The Gateway (Group G Certificates):
-- Class A-G at A (low) (sf)
-- Class B-G at BBB (low) (sf)
-- Class C-G at BB (high) (sf)

TriBeCa House (Group T Certificates):
-- Class A-T at BBB (low) (sf)
-- Class B-T at BB (low) (sf)
-- Class C-T at B (high) (sf)

All trends are Stable. Interest is deferrable on all rated certificates other than Class A-G, Class B-G and Class A-T.
The credit rating confirmations reflect the overall stable performance of the transaction, which remains in line with Morningstar DBRS' expectation. Both underlying multifamily properties, The Gateway and TriBeCa House, continue to report residential occupancy rates above 90.0% along with healthy debt service coverage ratios (DSCRs) well above 1.5 times (x), as of the most recent financial reporting. Additional details are outlined below.

The transaction consists of two nonpooled B notes tied to The Gateway and TriBeCa House loans, which are categorized as Loan Groups ¿Group G and Group T, respectively. The notes are secured by the grantor trust certificate representing beneficial interests in a subordinate loan, which is a portion of a whole loan. The loans are interest only through their respective maturity dates in 2028. As the notes are not pooled together, proceeds from the collateral interest relating to either Loan Group will not be available to support shortfalls of the other Loan Group. Additionally, TriBeCa House is the only loan in the transaction that has existing mezzanine financing. No loans in the transaction are allowed to take on mezzanine or unsecured debt in the future. Neither of the two loans are on the servicer's watchlist or in special servicing. At issuance, DreamWorks Campus and Headquarters (Group D) was part of the transaction but was repaid in April 2023, bringing the total mortgage balance to $89.5 million.
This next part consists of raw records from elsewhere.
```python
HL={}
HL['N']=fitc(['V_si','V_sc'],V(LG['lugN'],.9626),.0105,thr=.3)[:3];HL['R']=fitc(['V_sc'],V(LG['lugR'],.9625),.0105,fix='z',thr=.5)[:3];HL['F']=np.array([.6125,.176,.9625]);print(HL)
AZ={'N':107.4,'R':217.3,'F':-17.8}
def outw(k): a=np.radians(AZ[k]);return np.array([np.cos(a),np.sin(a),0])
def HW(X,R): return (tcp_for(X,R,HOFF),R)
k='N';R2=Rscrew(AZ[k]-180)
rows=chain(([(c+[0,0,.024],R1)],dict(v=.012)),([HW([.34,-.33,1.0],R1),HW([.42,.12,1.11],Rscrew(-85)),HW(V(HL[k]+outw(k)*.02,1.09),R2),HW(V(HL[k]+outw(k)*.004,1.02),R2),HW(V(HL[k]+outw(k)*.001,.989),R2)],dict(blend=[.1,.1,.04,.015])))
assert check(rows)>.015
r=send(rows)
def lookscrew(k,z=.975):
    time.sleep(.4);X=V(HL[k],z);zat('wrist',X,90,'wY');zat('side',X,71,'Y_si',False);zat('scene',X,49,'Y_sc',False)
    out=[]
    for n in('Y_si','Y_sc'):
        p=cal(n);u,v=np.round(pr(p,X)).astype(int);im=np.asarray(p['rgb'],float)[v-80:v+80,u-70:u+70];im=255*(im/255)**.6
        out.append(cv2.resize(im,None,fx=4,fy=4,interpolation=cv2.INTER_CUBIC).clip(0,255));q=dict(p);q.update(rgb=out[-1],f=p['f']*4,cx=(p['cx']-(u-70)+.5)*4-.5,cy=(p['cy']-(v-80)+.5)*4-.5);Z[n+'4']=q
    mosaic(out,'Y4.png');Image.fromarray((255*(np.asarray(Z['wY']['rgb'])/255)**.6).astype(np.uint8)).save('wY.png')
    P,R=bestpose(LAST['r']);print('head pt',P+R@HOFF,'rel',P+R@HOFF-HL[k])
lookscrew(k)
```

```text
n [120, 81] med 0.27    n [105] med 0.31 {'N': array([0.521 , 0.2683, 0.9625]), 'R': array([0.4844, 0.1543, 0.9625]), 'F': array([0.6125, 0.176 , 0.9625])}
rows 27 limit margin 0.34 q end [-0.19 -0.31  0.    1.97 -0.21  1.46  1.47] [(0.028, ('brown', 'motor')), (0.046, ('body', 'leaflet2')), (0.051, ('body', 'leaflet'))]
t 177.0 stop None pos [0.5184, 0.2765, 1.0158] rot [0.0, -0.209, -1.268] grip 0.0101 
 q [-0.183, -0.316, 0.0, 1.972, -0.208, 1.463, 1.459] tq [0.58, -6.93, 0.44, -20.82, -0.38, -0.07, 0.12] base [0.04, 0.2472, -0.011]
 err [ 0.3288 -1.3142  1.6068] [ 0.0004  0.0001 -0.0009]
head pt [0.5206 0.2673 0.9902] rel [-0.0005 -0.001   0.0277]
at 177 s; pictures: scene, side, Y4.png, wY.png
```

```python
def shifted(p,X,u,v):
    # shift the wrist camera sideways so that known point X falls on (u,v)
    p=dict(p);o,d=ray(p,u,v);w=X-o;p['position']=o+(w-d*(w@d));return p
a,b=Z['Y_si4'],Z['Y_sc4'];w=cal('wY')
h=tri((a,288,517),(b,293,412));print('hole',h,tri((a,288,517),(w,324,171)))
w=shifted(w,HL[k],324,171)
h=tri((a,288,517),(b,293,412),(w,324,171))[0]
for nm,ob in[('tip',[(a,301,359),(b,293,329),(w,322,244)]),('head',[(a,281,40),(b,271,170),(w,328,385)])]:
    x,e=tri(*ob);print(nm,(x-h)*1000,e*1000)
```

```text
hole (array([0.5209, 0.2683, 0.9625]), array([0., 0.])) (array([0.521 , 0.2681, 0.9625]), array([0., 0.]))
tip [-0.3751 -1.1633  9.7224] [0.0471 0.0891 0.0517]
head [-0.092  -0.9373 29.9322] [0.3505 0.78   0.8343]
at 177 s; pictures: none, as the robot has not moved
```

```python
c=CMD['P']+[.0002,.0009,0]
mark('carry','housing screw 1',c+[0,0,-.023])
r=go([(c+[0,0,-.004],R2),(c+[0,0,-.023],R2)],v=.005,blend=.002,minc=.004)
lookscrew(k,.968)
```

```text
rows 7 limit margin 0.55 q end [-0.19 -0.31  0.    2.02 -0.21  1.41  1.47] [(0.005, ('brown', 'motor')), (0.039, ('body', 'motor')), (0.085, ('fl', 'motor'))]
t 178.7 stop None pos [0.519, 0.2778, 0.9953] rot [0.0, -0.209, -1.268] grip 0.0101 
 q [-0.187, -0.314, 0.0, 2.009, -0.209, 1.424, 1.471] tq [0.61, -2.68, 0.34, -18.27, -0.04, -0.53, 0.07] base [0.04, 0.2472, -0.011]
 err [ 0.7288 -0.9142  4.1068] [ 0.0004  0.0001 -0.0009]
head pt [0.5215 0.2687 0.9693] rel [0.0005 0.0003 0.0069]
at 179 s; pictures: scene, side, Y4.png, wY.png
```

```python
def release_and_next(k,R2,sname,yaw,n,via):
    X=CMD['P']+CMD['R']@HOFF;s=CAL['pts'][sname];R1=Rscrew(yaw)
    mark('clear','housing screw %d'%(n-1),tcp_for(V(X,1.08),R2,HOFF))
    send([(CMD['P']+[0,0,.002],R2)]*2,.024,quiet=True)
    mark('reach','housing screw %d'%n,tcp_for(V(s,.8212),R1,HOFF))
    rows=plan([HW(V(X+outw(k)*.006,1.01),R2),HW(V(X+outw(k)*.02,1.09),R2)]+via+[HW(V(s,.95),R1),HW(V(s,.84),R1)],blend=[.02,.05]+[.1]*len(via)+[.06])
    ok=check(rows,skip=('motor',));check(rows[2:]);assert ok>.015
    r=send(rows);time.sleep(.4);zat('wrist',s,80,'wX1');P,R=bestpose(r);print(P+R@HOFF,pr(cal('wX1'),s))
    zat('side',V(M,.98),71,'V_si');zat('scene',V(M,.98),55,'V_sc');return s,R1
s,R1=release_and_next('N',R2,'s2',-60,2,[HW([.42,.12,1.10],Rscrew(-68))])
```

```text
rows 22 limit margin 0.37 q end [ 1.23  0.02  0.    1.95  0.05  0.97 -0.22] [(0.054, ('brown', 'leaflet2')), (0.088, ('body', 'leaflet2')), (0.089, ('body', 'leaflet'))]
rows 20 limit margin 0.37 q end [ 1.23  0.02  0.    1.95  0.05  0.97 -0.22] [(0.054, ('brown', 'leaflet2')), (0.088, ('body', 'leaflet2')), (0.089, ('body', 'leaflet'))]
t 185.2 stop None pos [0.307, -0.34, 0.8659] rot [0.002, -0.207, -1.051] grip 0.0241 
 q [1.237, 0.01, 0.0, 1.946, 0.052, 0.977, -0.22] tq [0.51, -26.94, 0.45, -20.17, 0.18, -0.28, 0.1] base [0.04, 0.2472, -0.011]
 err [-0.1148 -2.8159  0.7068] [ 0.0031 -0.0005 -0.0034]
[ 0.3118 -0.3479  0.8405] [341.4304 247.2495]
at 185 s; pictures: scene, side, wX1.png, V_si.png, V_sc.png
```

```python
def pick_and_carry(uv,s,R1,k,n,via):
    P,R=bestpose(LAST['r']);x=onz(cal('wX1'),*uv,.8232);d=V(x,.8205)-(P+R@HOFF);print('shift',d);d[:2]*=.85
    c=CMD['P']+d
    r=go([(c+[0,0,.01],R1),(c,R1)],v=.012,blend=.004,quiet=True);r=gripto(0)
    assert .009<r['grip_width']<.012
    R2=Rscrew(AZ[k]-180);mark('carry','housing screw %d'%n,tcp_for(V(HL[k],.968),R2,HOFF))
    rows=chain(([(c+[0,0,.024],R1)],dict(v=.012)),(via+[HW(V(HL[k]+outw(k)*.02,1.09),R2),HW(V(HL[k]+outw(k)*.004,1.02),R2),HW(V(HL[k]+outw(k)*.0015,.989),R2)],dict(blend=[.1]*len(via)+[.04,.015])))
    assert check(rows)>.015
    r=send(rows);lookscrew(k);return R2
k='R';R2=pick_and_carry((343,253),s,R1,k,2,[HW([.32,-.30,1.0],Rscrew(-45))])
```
The Gateway loan (Group G; 58.7% of the transaction) is secured by four high-rise multifamily buildings totaling 1,254 units with ground-floor retail space in downtown San Francisco. Since 2015, the sponsor has invested more than $21.0 million toward upgrading the property, including select units as they become vacant, and re-leasing them at market rates. The property is composed of studio, one-, two-, three-, and four-bedroom units with monthly rental rates ranging from $865 to $9,770. According to the December 2024 rent roll, the residential component was 93.8% occupied, while the commercial portion was 76.5% occupied. The largest remaining commercial tenants include Safeway, Inc. (Safeway; 25.7% of NRA; lease expiration in 2030), Bay Club at Golden Gateway (13.2% of NRA; lease expiration in 2027), and 42nd Street Moon (8.1% of NRA; lease expiration in 2030). Leasing momentum within the commercial component has been positive, with Safeway recently executing a five-year renewal (from 2025 to 2030), in addition to three new small leases being signed in 2024. The annualized net cash flow (NCF) for the trailing nine-month (T-9) period ended September 30, 2024, was $28.4 million, above the YE2023 and YE2022 figures of $24.4 million and $22.7 million, respectively, but below the Morningstar DBRS figure of $33.6 million. Increases in vacancy loss and operating expenses have been the primary drivers behind the downward pressure on NCF; however, revenue has been increasing and operating expenses have shown signs of normalization, suggesting cash flows could stabilize in the near to medium term.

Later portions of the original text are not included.